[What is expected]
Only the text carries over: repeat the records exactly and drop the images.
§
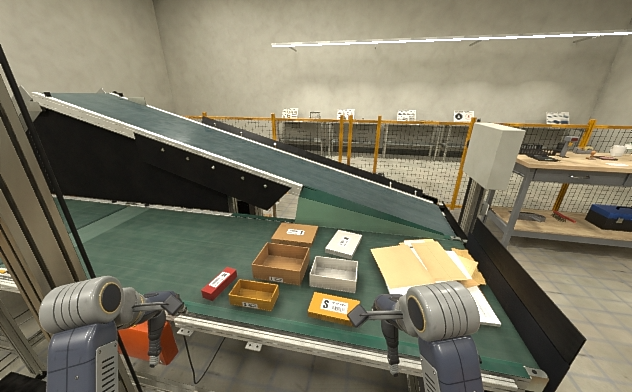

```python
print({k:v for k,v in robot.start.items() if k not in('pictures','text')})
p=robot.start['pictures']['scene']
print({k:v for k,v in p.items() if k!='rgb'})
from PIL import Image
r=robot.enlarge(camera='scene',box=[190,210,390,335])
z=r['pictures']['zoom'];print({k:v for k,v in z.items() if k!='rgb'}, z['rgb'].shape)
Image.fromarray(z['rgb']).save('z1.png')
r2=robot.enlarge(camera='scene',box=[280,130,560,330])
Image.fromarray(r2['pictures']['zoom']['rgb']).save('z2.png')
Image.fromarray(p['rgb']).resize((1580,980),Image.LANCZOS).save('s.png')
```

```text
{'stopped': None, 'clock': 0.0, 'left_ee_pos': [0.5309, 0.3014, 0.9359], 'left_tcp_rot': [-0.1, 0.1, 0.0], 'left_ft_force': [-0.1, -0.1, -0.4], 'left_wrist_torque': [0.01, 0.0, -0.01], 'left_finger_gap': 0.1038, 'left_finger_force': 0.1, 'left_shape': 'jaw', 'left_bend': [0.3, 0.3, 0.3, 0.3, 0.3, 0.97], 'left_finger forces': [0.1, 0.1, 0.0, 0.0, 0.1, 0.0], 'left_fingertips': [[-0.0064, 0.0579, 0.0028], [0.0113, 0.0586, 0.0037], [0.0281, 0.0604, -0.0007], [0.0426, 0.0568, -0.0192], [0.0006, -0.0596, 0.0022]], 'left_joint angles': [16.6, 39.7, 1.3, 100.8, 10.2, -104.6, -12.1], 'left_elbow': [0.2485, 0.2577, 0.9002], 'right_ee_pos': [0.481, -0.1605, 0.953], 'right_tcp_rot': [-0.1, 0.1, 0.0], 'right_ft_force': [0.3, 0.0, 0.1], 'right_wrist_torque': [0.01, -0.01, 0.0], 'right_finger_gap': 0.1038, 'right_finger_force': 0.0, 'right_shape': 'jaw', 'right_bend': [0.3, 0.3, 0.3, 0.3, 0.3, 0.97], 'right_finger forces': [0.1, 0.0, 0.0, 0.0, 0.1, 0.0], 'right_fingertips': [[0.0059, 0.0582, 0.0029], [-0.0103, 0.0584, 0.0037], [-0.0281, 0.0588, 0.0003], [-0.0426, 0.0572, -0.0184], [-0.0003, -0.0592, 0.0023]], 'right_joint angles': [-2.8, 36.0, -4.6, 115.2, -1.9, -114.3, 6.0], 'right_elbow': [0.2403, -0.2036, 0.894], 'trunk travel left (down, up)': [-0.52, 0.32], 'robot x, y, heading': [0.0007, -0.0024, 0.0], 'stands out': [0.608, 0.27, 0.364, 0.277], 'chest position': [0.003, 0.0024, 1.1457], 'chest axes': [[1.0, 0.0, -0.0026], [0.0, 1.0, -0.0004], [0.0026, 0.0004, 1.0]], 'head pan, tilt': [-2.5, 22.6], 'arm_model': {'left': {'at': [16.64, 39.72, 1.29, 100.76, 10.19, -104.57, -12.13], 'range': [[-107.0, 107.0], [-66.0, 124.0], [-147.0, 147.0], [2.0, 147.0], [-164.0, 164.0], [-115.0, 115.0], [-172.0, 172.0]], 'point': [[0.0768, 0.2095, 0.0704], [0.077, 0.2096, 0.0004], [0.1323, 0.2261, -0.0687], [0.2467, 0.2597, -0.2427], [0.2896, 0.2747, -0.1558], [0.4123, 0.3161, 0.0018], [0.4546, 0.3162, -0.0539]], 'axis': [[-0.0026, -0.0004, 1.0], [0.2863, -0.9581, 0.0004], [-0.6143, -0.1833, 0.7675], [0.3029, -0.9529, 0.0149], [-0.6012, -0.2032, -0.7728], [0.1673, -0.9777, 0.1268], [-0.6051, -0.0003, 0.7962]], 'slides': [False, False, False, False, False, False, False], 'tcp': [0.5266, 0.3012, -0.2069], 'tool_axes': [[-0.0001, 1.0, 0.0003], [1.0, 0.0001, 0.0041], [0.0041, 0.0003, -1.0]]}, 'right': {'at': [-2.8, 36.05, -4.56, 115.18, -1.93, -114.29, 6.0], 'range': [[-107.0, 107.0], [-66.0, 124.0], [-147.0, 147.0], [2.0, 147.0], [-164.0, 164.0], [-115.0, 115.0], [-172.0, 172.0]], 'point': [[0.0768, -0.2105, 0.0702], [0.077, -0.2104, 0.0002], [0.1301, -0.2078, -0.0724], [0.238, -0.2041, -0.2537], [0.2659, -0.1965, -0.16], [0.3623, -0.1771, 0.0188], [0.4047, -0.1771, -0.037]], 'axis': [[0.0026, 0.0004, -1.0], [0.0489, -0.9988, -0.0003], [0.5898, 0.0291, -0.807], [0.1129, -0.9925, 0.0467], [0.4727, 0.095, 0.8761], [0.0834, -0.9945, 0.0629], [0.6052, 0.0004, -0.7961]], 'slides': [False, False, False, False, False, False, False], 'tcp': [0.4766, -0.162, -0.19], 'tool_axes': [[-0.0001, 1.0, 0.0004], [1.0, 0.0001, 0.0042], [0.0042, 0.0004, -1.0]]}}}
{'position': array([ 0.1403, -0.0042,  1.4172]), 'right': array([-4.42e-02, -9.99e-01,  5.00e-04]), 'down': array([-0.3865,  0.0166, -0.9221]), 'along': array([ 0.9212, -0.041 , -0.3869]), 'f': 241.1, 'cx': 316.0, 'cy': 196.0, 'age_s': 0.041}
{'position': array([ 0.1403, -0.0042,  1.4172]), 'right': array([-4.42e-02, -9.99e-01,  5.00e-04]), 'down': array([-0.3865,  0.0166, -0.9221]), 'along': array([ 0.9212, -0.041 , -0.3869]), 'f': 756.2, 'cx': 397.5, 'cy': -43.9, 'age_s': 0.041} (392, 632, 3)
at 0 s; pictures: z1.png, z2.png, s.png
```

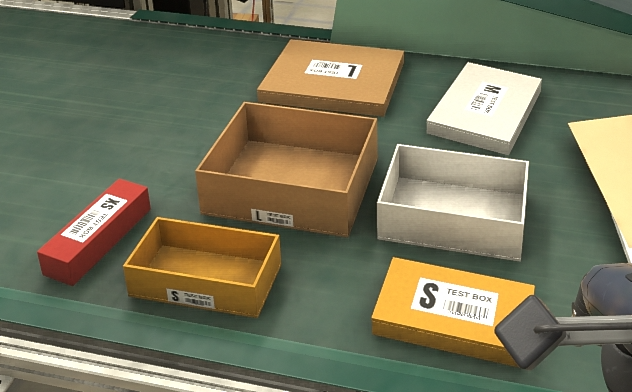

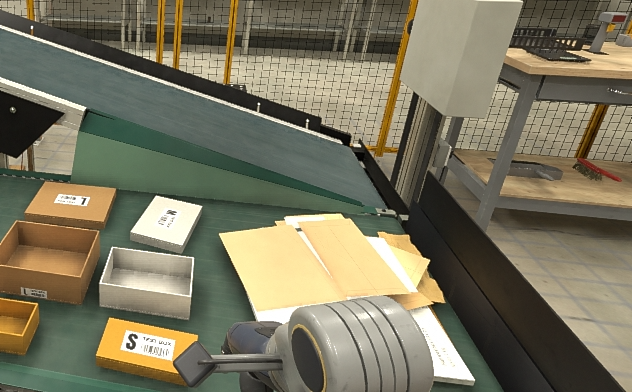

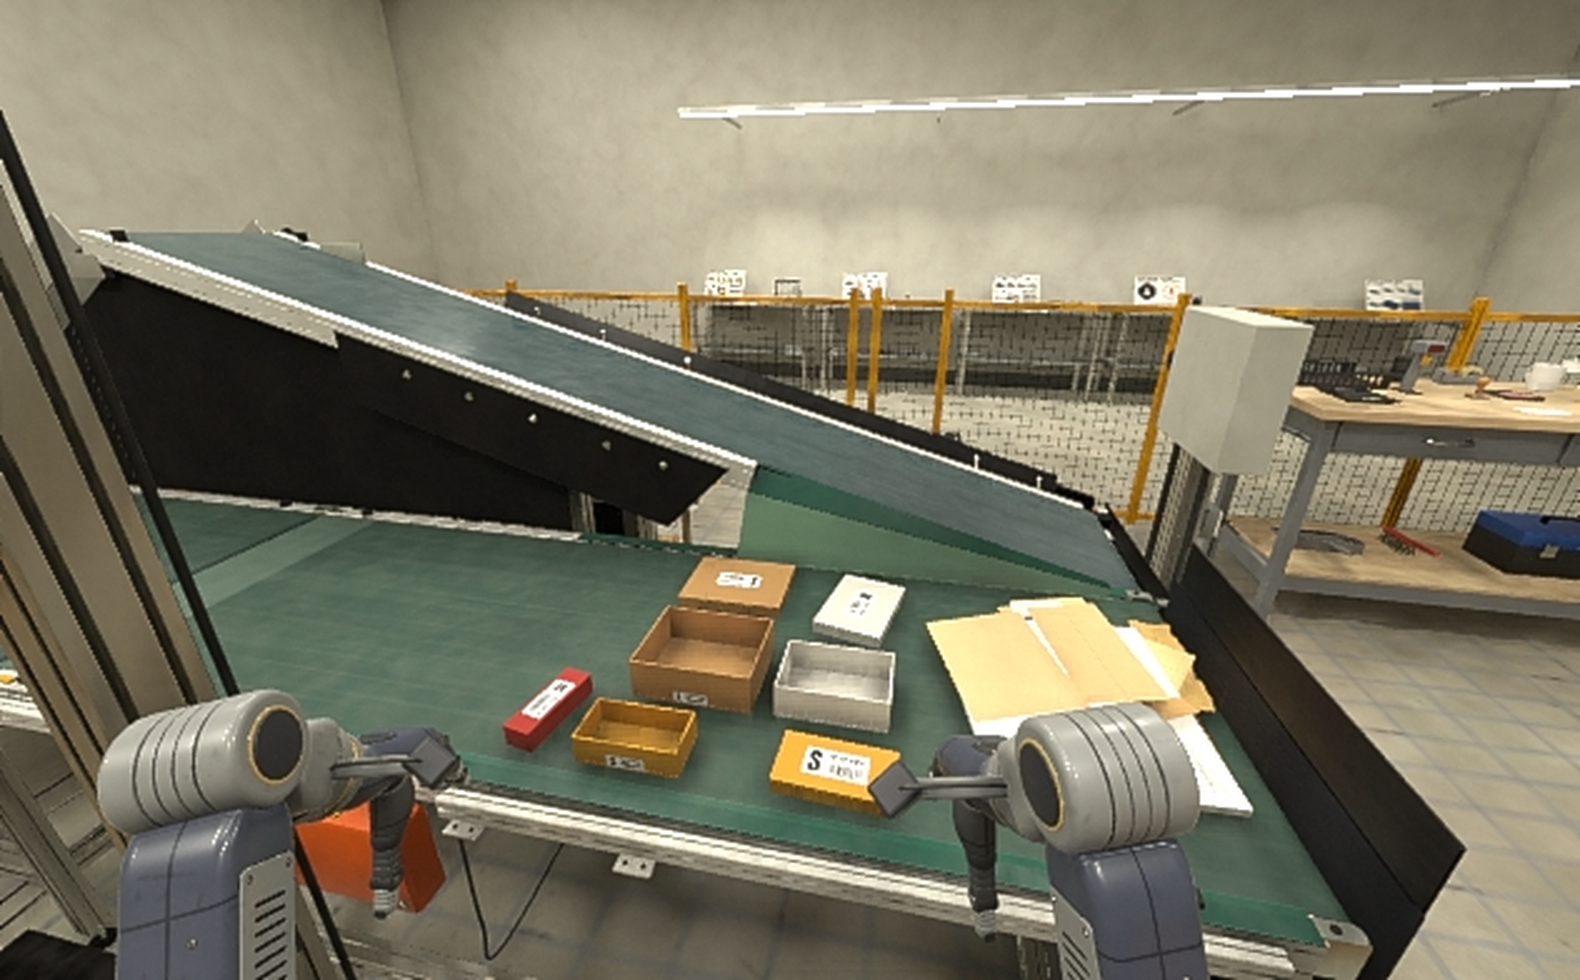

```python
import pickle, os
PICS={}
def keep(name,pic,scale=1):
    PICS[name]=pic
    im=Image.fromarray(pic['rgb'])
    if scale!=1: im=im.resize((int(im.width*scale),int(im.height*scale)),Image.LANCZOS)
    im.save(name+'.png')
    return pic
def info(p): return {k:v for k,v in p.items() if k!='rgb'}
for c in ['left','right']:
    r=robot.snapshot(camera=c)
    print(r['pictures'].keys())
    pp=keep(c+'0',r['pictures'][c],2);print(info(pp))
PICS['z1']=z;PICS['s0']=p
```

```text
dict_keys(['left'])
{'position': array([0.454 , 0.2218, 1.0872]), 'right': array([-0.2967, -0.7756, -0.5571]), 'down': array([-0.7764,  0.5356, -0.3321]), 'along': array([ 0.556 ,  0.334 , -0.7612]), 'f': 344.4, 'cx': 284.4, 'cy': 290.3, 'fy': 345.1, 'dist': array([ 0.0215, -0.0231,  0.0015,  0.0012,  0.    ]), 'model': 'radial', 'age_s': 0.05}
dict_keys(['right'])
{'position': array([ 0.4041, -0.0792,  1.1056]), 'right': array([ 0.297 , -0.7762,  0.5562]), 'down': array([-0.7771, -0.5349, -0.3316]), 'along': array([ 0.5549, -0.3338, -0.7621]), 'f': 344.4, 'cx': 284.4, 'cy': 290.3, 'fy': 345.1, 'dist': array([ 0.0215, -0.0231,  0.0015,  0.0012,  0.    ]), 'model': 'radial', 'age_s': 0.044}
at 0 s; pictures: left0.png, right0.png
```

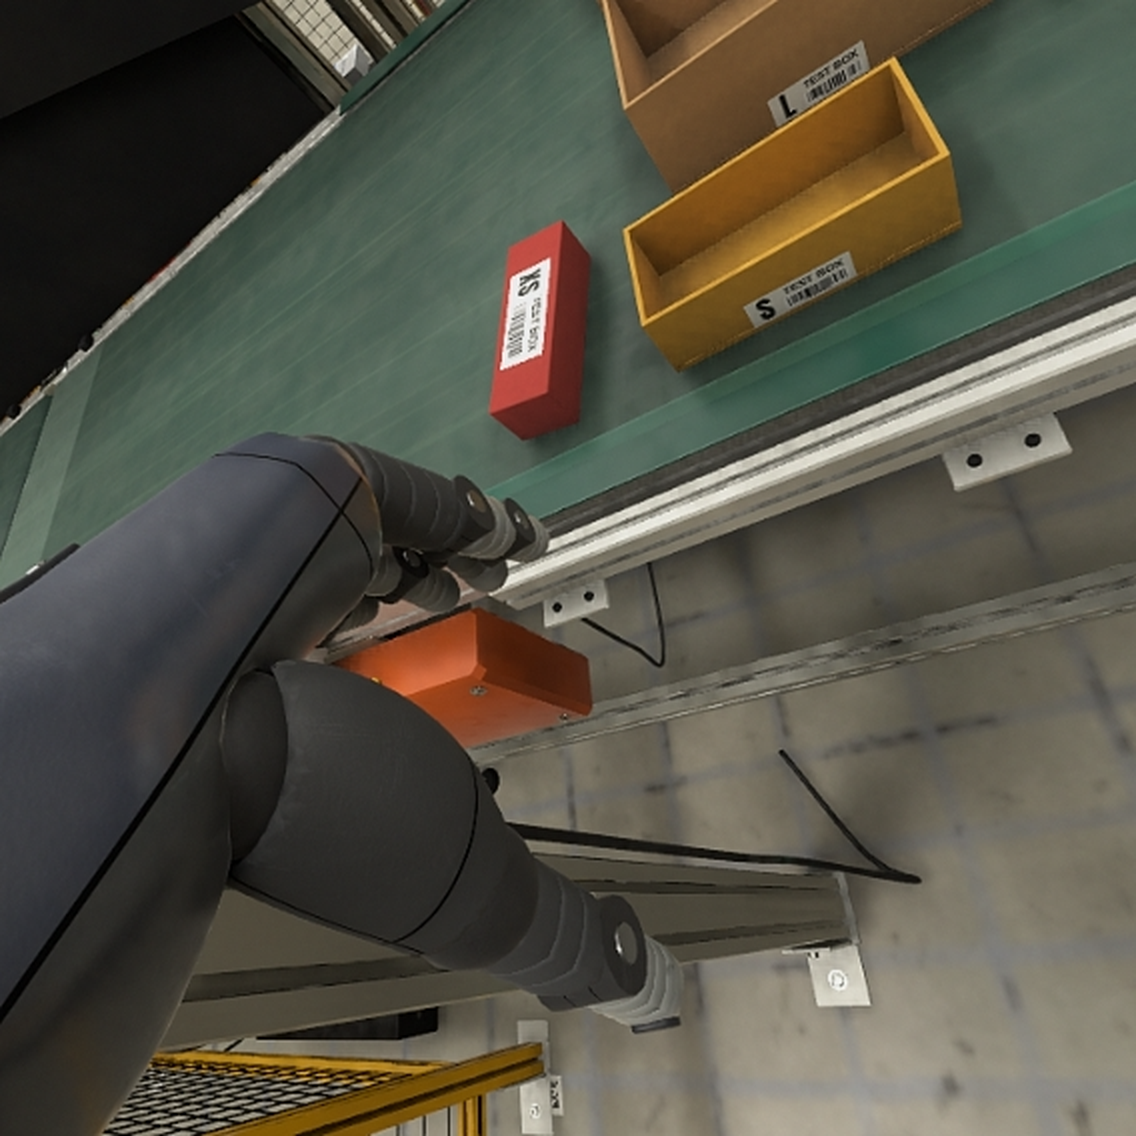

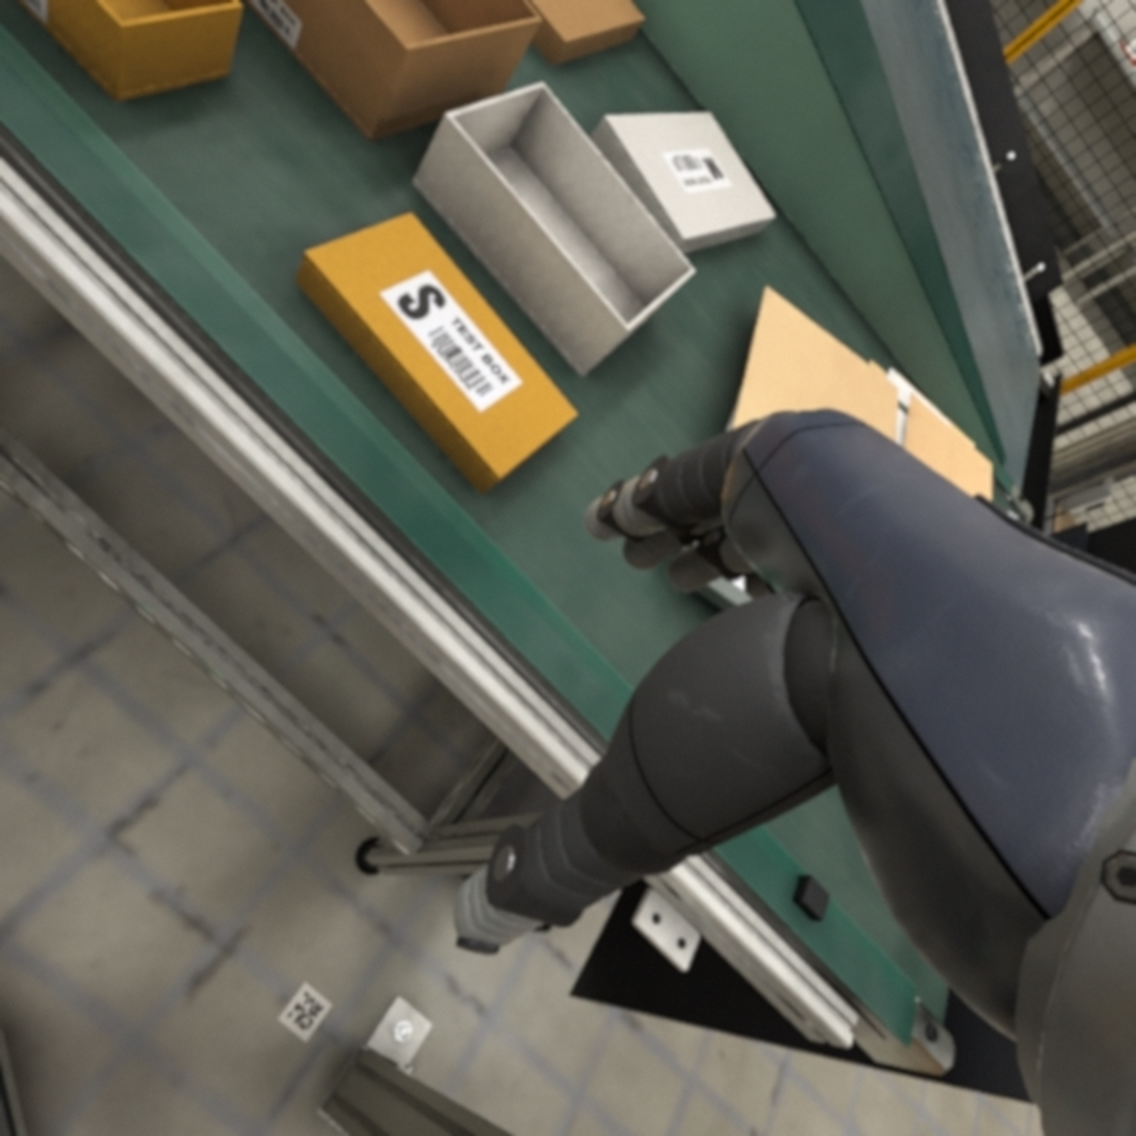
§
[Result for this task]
```python
print({k:v for k,v in robot.start.items() if k not in('pictures','text')})
p=robot.start['pictures']['scene']
print({k:v for k,v in p.items() if k!='rgb'})
from PIL import Image
r=robot.enlarge(camera='scene',box=[190,210,390,335])
z=r['pictures']['zoom'];print({k:v for k,v in z.items() if k!='rgb'}, z['rgb'].shape)
Image.fromarray(z['rgb']).save('z1.png')
r2=robot.enlarge(camera='scene',box=[280,130,560,330])
Image.fromarray(r2['pictures']['zoom']['rgb']).save('z2.png')
Image.fromarray(p['rgb']).resize((1580,980),Image.LANCZOS).save('s.png')
```

```text
{'stopped': None, 'clock': 0.0, 'left_ee_pos': [0.5309, 0.3014, 0.9359], 'left_tcp_rot': [-0.1, 0.1, 0.0], 'left_ft_force': [-0.1, -0.1, -0.4], 'left_wrist_torque': [0.01, 0.0, -0.01], 'left_finger_gap': 0.1038, 'left_finger_force': 0.1, 'left_shape': 'jaw', 'left_bend': [0.3, 0.3, 0.3, 0.3, 0.3, 0.97], 'left_finger forces': [0.1, 0.1, 0.0, 0.0, 0.1, 0.0], 'left_fingertips': [[-0.0064, 0.0579, 0.0028], [0.0113, 0.0586, 0.0037], [0.0281, 0.0604, -0.0007], [0.0426, 0.0568, -0.0192], [0.0006, -0.0596, 0.0022]], 'left_joint angles': [16.6, 39.7, 1.3, 100.8, 10.2, -104.6, -12.1], 'left_elbow': [0.2485, 0.2577, 0.9002], 'right_ee_pos': [0.481, -0.1605, 0.953], 'right_tcp_rot': [-0.1, 0.1, 0.0], 'right_ft_force': [0.3, 0.0, 0.1], 'right_wrist_torque': [0.01, -0.01, 0.0], 'right_finger_gap': 0.1038, 'right_finger_force': 0.0, 'right_shape': 'jaw', 'right_bend': [0.3, 0.3, 0.3, 0.3, 0.3, 0.97], 'right_finger forces': [0.1, 0.0, 0.0, 0.0, 0.1, 0.0], 'right_fingertips': [[0.0059, 0.0582, 0.0029], [-0.0103, 0.0584, 0.0037], [-0.0281, 0.0588, 0.0003], [-0.0426, 0.0572, -0.0184], [-0.0003, -0.0592, 0.0023]], 'right_joint angles': [-2.8, 36.0, -4.6, 115.2, -1.9, -114.3, 6.0], 'right_elbow': [0.2403, -0.2036, 0.894], 'trunk travel left (down, up)': [-0.52, 0.32], 'robot x, y, heading': [0.0007, -0.0024, 0.0], 'stands out': [0.608, 0.27, 0.364, 0.277], 'chest position': [0.003, 0.0024, 1.1457], 'chest axes': [[1.0, 0.0, -0.0026], [0.0, 1.0, -0.0004], [0.0026, 0.0004, 1.0]], 'head pan, tilt': [-2.5, 22.6], 'arm_model': {'left': {'at': [16.64, 39.72, 1.29, 100.76, 10.19, -104.57, -12.13], 'range': [[-107.0, 107.0], [-66.0, 124.0], [-147.0, 147.0], [2.0, 147.0], [-164.0, 164.0], [-115.0, 115.0], [-172.0, 172.0]], 'point': [[0.0768, 0.2095, 0.0704], [0.077, 0.2096, 0.0004], [0.1323, 0.2261, -0.0687], [0.2467, 0.2597, -0.2427], [0.2896, 0.2747, -0.1558], [0.4123, 0.3161, 0.0018], [0.4546, 0.3162, -0.0539]], 'axis': [[-0.0026, -0.0004, 1.0], [0.2863, -0.9581, 0.0004], [-0.6143, -0.1833, 0.7675], [0.3029, -0.9529, 0.0149], [-0.6012, -0.2032, -0.7728], [0.1673, -0.9777, 0.1268], [-0.6051, -0.0003, 0.7962]], 'slides': [False, False, False, False, False, False, False], 'tcp': [0.5266, 0.3012, -0.2069], 'tool_axes': [[-0.0001, 1.0, 0.0003], [1.0, 0.0001, 0.0041], [0.0041, 0.0003, -1.0]]}, 'right': {'at': [-2.8, 36.05, -4.56, 115.18, -1.93, -114.29, 6.0], 'range': [[-107.0, 107.0], [-66.0, 124.0], [-147.0, 147.0], [2.0, 147.0], [-164.0, 164.0], [-115.0, 115.0], [-172.0, 172.0]], 'point': [[0.0768, -0.2105, 0.0702], [0.077, -0.2104, 0.0002], [0.1301, -0.2078, -0.0724], [0.238, -0.2041, -0.2537], [0.2659, -0.1965, -0.16], [0.3623, -0.1771, 0.0188], [0.4047, -0.1771, -0.037]], 'axis': [[0.0026, 0.0004, -1.0], [0.0489, -0.9988, -0.0003], [0.5898, 0.0291, -0.807], [0.1129, -0.9925, 0.0467], [0.4727, 0.095, 0.8761], [0.0834, -0.9945, 0.0629], [0.6052, 0.0004, -0.7961]], 'slides': [False, False, False, False, False, False, False], 'tcp': [0.4766, -0.162, -0.19], 'tool_axes': [[-0.0001, 1.0, 0.0004], [1.0, 0.0001, 0.0042], [0.0042, 0.0004, -1.0]]}}}
{'position': array([ 0.1403, -0.0042,  1.4172]), 'right': array([-4.42e-02, -9.99e-01,  5.00e-04]), 'down': array([-0.3865,  0.0166, -0.9221]), 'along': array([ 0.9212, -0.041 , -0.3869]), 'f': 241.1, 'cx': 316.0, 'cy': 196.0, 'age_s': 0.041}
{'position': array([ 0.1403, -0.0042,  1.4172]), 'right': array([-4.42e-02, -9.99e-01,  5.00e-04]), 'down': array([-0.3865,  0.0166, -0.9221]), 'along': array([ 0.9212, -0.041 , -0.3869]), 'f': 756.2, 'cx': 397.5, 'cy': -43.9, 'age_s': 0.041} (392, 632, 3)
at 0 s; pictures: z1.png, z2.png, s.png
```




```python
import pickle, os
PICS={}
def keep(name,pic,scale=1):
    PICS[name]=pic
    im=Image.fromarray(pic['rgb'])
    if scale!=1: im=im.resize((int(im.width*scale),int(im.height*scale)),Image.LANCZOS)
    im.save(name+'.png')
    return pic
def info(p): return {k:v for k,v in p.items() if k!='rgb'}
for c in ['left','right']:
    r=robot.snapshot(camera=c)
    print(r['pictures'].keys())
    pp=keep(c+'0',r['pictures'][c],2);print(info(pp))
PICS['z1']=z;PICS['s0']=p
```

```text
dict_keys(['left'])
{'position': array([0.454 , 0.2218, 1.0872]), 'right': array([-0.2967, -0.7756, -0.5571]), 'down': array([-0.7764,  0.5356, -0.3321]), 'along': array([ 0.556 ,  0.334 , -0.7612]), 'f': 344.4, 'cx': 284.4, 'cy': 290.3, 'fy': 345.1, 'dist': array([ 0.0215, -0.0231,  0.0015,  0.0012,  0.    ]), 'model': 'radial', 'age_s': 0.05}
dict_keys(['right'])
{'position': array([ 0.4041, -0.0792,  1.1056]), 'right': array([ 0.297 , -0.7762,  0.5562]), 'down': array([-0.7771, -0.5349, -0.3316]), 'along': array([ 0.5549, -0.3338, -0.7621]), 'f': 344.4, 'cx': 284.4, 'cy': 290.3, 'fy': 345.1, 'dist': array([ 0.0215, -0.0231,  0.0015,  0.0012,  0.    ]), 'model': 'radial', 'age_s': 0.044}
at 0 s; pictures: left0.png, right0.png
```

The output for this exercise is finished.